Date: 13th February 2011
Place: Kinalur, about 30kms from Kozhikode
Setting: P T Usha’s training academy for young athletes

The chief guest, the then Union Minster of Sports, Shri Ajay Maken, arrived at the venue to flag off the work for the construction of an international standard synthetic track-and-field arena. Having sanctioned the paperwork and allocated the requisite funds (approximately Rs 5 crore) for the project, it was indeed seen as an encouraging sign that the Central Minister himself flew down to oversee the beginning of new hope.

This was the culmination of P.T. Usha’s, popularly known as Payyoli Express, nine-year-long dream. She desired to provide a platform to train young athletic talents from all over the country, drawing from her own immeasurable experience at the highest levels of the sport. For this, she needed the appropriate infrastructure.

But as governments come and go in India, sports infrastructure development languishes in the remote backwaters of a third world country. But India’s promising performance in the last few Olympics has made the babus sit up and take stock. Hence, the green-lighting of the project.

Little did she know, how many aeons would come to pass, till the finished track sees the light of day.


Date: 15th June 2017 – A good 6 years down the line
Place and Setting: Same as above

The Honourable Prime Minister Shri Narendra Modi is supposed to inaugurate the project via video-conference, in presence of the Central Minister for Sports, Shri Vijay Goel and the State Minister for Sports AC Moideen. Our Honourable Sports Minister is the very same who sent a wonderfully inept team of medical officials to the Rio Olympics last year and gained quite some notoriety by whisking away athletes to click selfies, right after their events, rather than letting them catch their breath.

Coming back to the present, the announcement of the above event, elicited the following response from ex-Minister Ajay Maken:

As the political tug-of-war ensues over, where credit is due, the timeline of the entire operation begets a different question entirely.
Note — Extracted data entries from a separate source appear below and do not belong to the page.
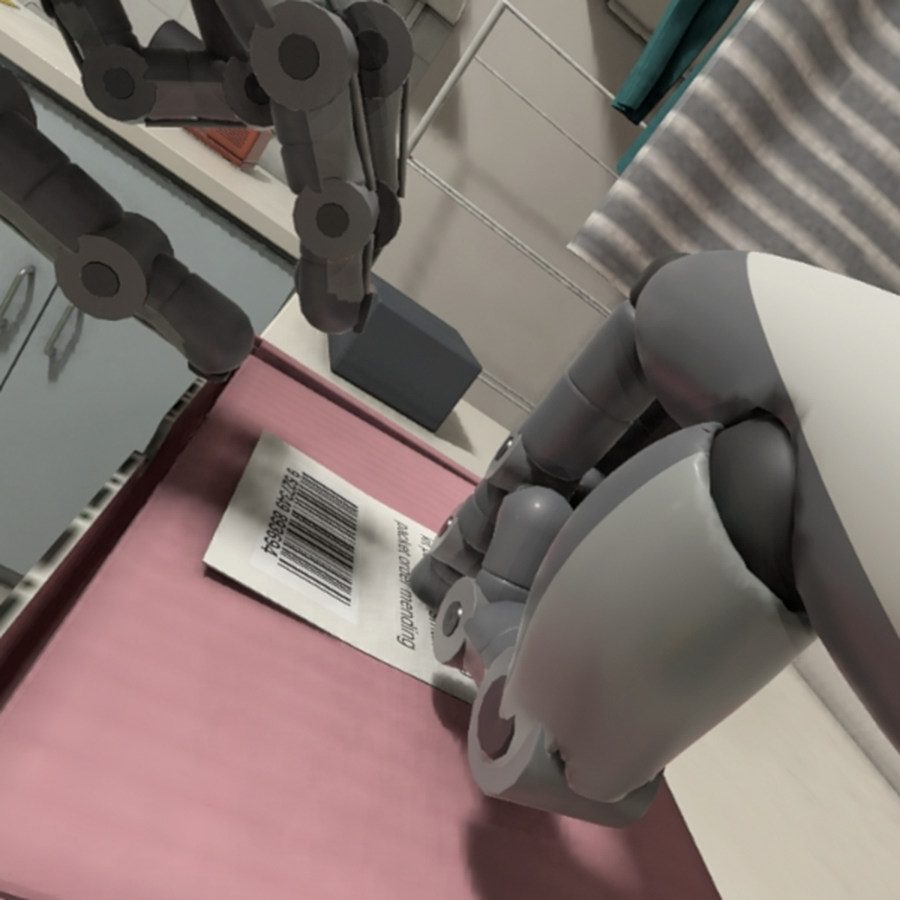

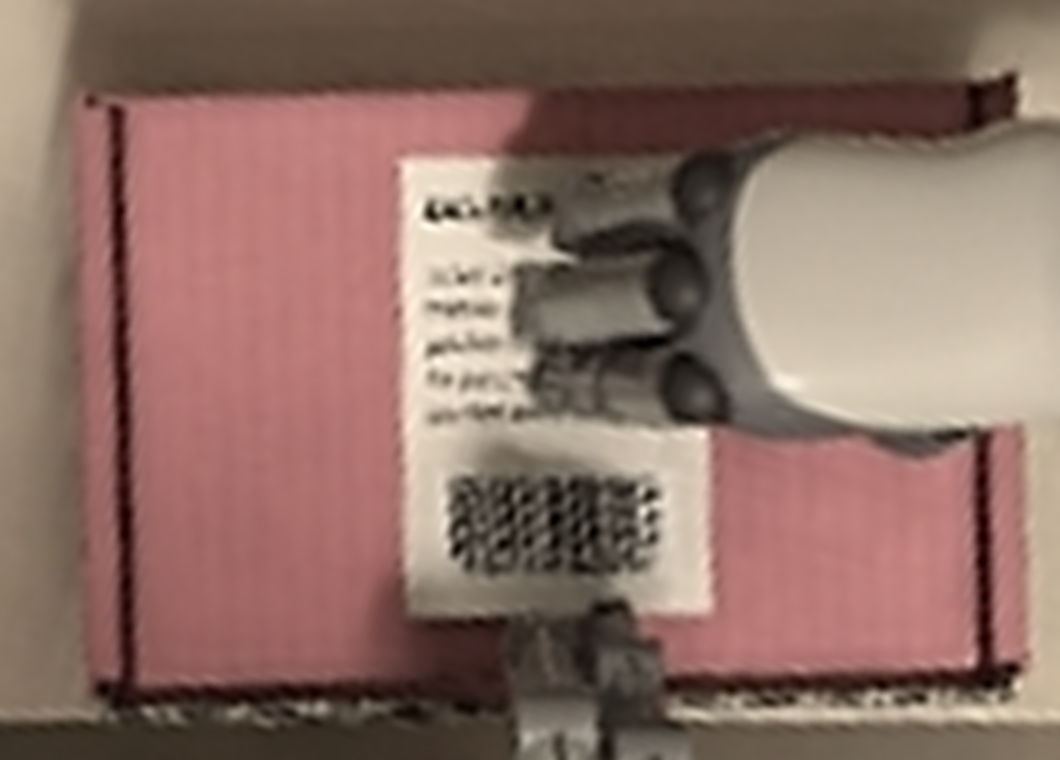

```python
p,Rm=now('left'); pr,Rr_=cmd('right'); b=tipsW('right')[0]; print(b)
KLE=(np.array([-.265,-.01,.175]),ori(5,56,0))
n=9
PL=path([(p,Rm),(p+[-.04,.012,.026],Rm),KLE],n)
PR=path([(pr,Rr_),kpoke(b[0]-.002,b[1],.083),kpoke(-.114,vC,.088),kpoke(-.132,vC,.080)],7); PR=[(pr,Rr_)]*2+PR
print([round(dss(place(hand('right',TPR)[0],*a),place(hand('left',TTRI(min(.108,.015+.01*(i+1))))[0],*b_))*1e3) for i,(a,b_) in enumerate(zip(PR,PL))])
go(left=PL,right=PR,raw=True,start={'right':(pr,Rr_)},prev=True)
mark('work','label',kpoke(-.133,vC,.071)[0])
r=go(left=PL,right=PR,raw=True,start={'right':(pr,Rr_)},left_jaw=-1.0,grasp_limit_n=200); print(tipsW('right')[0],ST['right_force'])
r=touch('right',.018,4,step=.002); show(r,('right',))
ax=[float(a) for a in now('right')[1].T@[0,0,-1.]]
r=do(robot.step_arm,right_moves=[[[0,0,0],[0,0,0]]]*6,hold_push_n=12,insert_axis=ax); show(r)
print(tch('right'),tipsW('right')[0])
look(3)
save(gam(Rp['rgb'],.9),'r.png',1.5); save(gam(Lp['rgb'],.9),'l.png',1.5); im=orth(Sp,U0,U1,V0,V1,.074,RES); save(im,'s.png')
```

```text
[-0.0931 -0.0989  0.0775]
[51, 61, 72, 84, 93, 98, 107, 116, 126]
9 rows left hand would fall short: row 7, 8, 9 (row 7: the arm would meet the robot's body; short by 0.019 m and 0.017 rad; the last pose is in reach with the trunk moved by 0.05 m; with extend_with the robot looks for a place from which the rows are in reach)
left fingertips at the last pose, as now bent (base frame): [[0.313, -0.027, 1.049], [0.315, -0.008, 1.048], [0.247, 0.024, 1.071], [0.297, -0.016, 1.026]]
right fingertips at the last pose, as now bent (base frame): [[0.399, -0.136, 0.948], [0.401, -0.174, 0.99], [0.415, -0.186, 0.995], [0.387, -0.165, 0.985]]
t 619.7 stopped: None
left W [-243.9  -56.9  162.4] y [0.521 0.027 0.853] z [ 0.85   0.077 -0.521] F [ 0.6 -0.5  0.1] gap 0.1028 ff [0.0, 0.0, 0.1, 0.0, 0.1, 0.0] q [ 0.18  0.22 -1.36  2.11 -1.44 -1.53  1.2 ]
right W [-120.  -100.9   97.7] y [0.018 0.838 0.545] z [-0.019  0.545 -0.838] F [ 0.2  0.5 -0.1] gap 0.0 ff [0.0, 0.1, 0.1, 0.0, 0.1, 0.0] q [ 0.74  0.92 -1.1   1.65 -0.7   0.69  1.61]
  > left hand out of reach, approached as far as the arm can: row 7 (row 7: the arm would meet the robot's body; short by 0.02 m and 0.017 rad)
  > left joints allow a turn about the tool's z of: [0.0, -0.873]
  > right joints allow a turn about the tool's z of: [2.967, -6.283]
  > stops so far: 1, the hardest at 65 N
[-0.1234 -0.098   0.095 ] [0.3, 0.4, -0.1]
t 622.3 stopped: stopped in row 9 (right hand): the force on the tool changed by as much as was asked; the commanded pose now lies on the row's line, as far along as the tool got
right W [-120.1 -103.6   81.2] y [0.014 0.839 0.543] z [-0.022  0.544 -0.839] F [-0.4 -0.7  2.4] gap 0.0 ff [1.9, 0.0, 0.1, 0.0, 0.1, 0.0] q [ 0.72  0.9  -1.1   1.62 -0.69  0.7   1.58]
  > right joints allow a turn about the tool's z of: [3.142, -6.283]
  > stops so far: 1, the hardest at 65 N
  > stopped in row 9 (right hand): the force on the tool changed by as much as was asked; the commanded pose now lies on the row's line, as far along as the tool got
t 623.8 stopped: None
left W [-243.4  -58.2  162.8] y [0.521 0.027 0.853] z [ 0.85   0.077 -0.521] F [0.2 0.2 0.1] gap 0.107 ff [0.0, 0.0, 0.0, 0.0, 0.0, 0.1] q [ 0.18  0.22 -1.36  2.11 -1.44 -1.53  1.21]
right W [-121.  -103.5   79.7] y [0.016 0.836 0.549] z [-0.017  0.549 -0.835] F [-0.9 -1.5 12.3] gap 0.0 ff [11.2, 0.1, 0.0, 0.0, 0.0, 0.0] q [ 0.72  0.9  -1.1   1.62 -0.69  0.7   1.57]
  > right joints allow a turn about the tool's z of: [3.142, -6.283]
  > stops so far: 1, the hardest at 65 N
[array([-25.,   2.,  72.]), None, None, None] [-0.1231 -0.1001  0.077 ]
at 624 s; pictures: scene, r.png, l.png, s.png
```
As put forward very succinctly by K.P. Mohan, one of the well-respected journalists in India:

Instead of focusing on who is flagging the opening of the track, the question should be turned around to why it took a cumulative 15 years from the conception to the delivery of this project – even as it came at the express request of one of the most decorated athletes in the country for her own academy.

In a similar context, let us review the case of another Indian sporting legend who dedicated his retirement funds and time, not to rest on his laurels, but to further the sporting culture back home.

We are talking about Dronacharya Awardee Pullela Gopichand. After retiring from the sport, he founded the Gopichand Badminton Academy near Hyderabad in 2008.

His academy has produced gems like Saina Nehwal, P.V. Sindhu, P. Kashyap, Srikanth Kidambi and many more. But the story behind the foundation of the Academy is little known.

After retiring in 2003 at a relatively young age of 27 years, Gopichand had set his mind to bring world-class infrastructure to India to hone the next generation of budding talents. With the 5 acres of land awarded to him by the Andhra Pradesh government, he decided to bring his dream to fruition. Even with a seed money of almost $1.25 million from Mr Nimmagadda Prasad, a distant relative and billionaire entrepreneur, his project fell short of its financial aspirations. It was then that he proceeded to repeatedly mortgage his ancestral home to fund the rest of the project.

Fast forward a few years – the Government sends the Indian National Badminton Team to train at the Gopichand Academy in the preparation of the Commonwealth Games, eventually elevating him to the post of the National Coach.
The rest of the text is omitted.